There was a fascinating article in the Washington Post last May about Dilbert creator Scott Adams’ battle with focal dystonia. Though the symptoms of this disorder are involuntary muscle contractions (in Adams’ case, his right pinky finger), the root of the problem is in the brain. For Adams, it has meant suspending his cartooning career more than once. The first time, he taught himself to draw with his left hand, only to see the symptoms reappear there. He’s also tried grueling physical therapy regimens. His most recent effort to battle dystonia has been drawing his cartoons using a computer graphics tablet.

So what’s different about brains with focal dystonia? Neuroimaging has found that the basal ganglia is the affected area of the brain — not surprisingly, this is the area responsible for motor control. People suffering from focal dystonia are also limited in their ability to plan and execute muscle movements.
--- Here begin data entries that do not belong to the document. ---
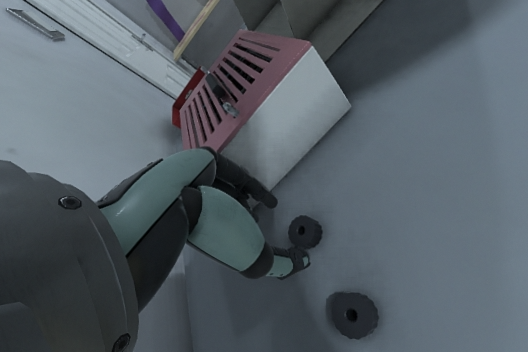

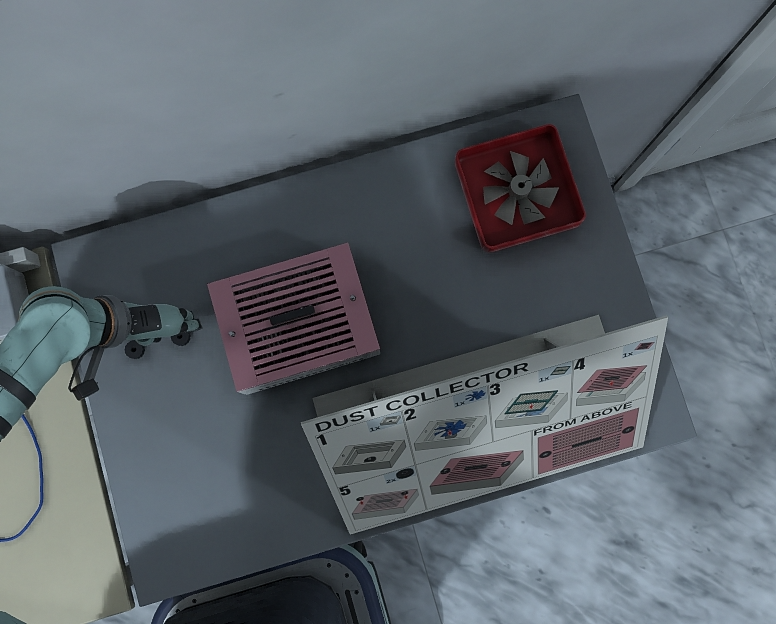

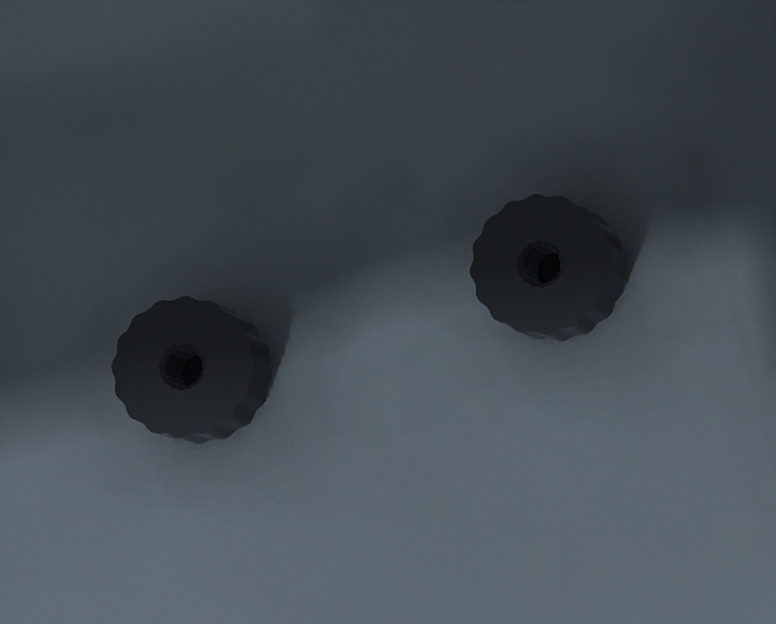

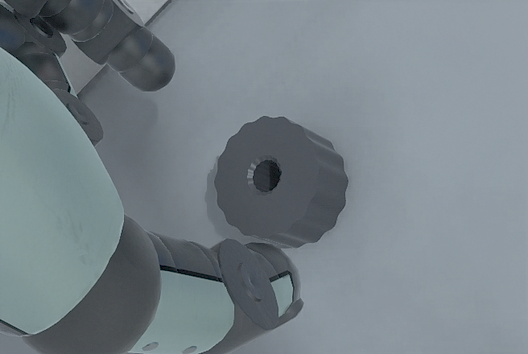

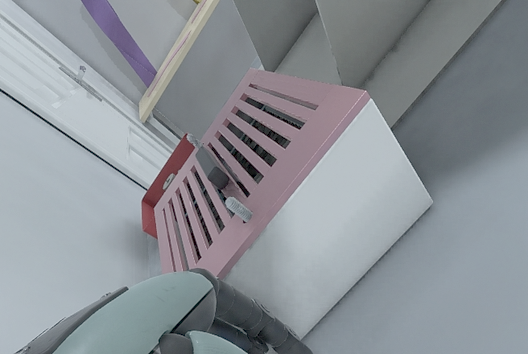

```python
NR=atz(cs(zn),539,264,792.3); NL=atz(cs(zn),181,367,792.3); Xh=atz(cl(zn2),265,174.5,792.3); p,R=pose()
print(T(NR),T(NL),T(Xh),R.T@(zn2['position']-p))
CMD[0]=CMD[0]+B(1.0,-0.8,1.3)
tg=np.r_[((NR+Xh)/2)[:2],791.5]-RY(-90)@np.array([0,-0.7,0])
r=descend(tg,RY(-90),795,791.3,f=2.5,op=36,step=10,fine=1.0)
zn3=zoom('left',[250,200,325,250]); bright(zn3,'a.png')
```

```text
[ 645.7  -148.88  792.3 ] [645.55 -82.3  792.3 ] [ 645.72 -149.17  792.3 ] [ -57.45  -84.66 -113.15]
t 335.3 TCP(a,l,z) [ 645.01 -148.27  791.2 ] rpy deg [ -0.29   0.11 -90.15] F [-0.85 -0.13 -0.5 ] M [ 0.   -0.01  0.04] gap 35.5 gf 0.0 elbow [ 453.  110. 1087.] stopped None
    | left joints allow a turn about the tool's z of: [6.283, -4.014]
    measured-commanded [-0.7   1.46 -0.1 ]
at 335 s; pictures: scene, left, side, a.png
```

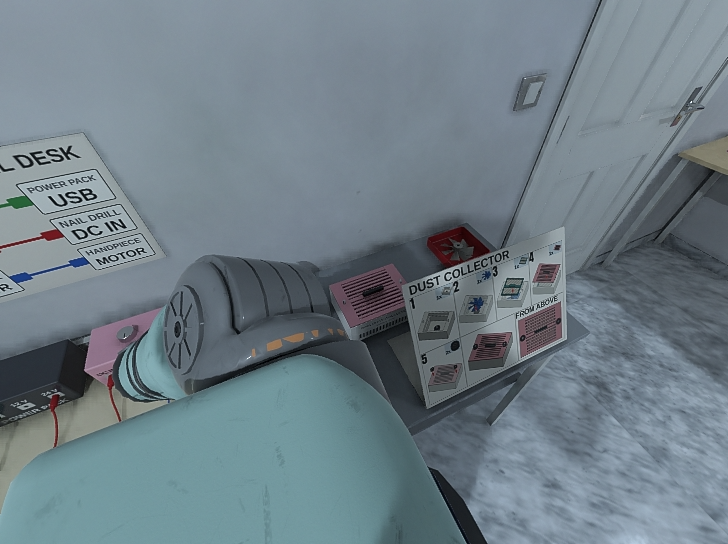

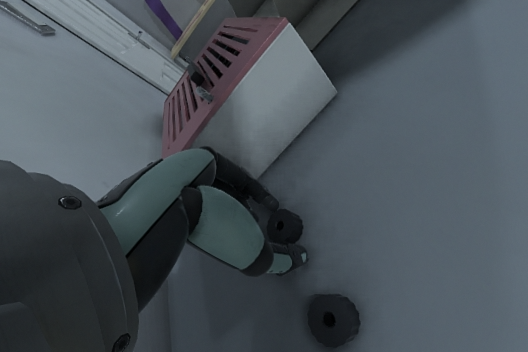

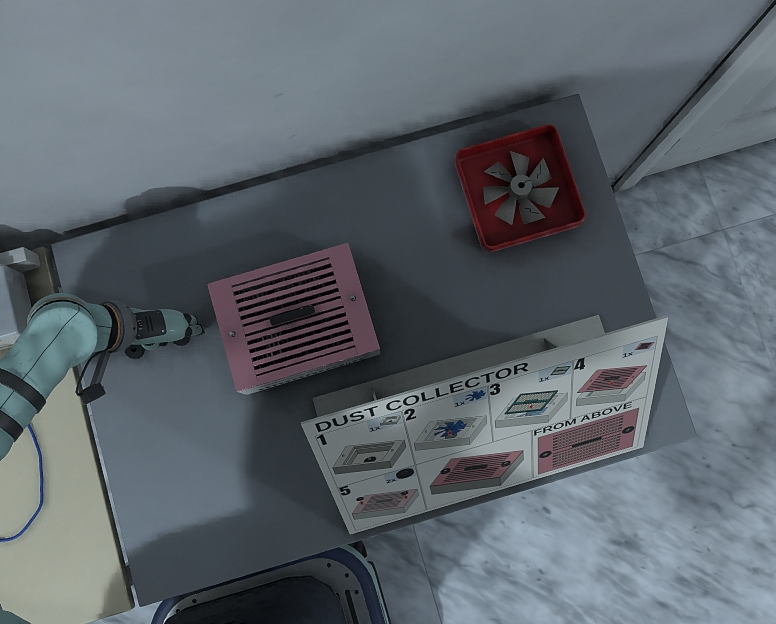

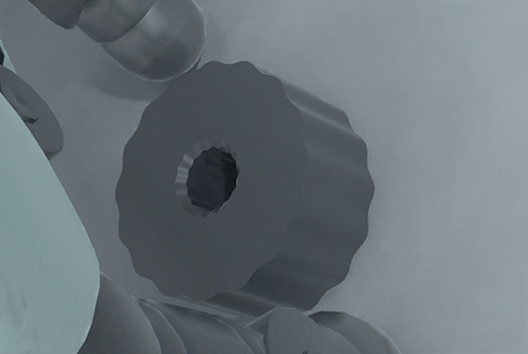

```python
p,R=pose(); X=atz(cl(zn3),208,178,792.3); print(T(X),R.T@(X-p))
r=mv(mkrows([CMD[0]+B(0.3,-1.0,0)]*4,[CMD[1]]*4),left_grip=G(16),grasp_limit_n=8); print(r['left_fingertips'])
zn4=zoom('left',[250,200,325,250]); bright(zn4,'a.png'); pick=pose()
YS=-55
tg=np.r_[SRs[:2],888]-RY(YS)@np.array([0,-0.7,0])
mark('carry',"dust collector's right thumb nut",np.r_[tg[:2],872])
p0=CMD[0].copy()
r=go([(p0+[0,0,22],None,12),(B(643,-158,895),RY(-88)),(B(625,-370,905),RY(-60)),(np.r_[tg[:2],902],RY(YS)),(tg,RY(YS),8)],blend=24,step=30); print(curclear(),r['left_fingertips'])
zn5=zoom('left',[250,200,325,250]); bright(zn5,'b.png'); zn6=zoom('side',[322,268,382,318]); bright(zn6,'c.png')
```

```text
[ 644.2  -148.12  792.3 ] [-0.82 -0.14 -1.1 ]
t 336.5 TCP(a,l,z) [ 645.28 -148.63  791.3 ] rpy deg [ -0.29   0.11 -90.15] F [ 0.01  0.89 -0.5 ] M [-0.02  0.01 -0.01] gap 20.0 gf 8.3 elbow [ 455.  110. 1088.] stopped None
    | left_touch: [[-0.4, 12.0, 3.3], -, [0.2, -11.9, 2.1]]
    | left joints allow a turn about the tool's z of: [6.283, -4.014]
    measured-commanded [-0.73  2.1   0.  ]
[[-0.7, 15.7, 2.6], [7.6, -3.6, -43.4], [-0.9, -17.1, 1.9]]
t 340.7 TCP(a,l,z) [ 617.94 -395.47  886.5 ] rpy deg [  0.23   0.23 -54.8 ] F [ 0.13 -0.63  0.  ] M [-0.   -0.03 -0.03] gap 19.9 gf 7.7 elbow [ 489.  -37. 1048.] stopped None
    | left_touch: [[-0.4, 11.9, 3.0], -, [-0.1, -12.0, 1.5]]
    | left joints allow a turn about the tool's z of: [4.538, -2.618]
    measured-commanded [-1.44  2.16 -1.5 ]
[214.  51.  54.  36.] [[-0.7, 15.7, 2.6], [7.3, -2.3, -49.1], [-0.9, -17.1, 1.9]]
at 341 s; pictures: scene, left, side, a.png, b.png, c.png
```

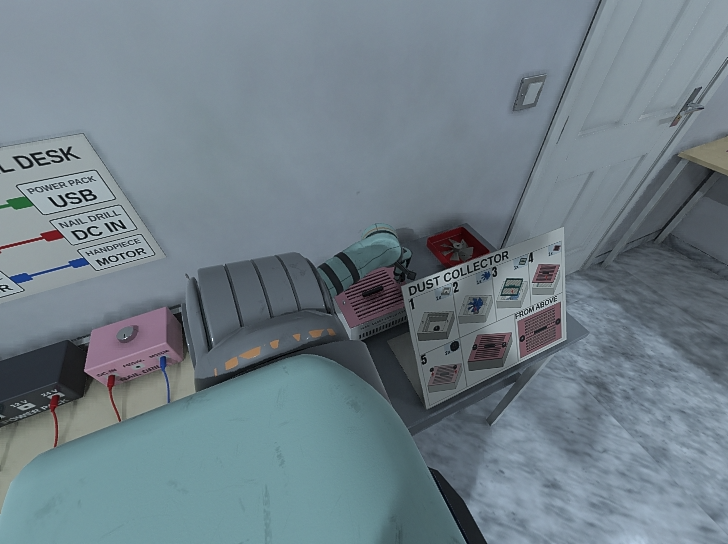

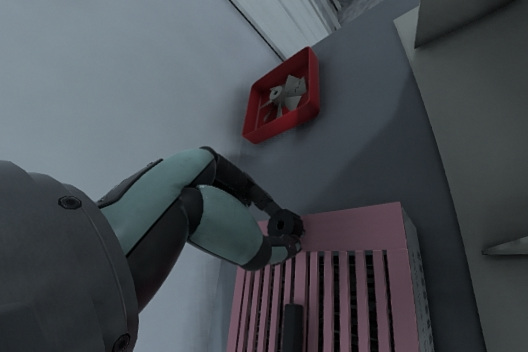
So though the most common form of focal hand dystonia is simply called “writer’s cramp,” clearly there’s much more going on here.

If focal dystonia affects not only our ability to control muscles, but also planning muscle movement, maybe it affects how we think about movement as well. Remember, we’ve discussed how memory for visual images appears to make use of the visual system. Perhaps thinking about moving body parts also relies on the basal ganglia. In a pioneering experiment in 1971, Roger Shepard and Jacqueline Metzler found that when people try to determine if two objects are the same, the time the decision takes corresponds to how far the objects are rotated. If one object is rotated, say 90 degrees compared to the other, then the comparison takes less time than if the object is rotated by 180 degrees. They concluded that people must mentally rotate the objects in order to make the comparison.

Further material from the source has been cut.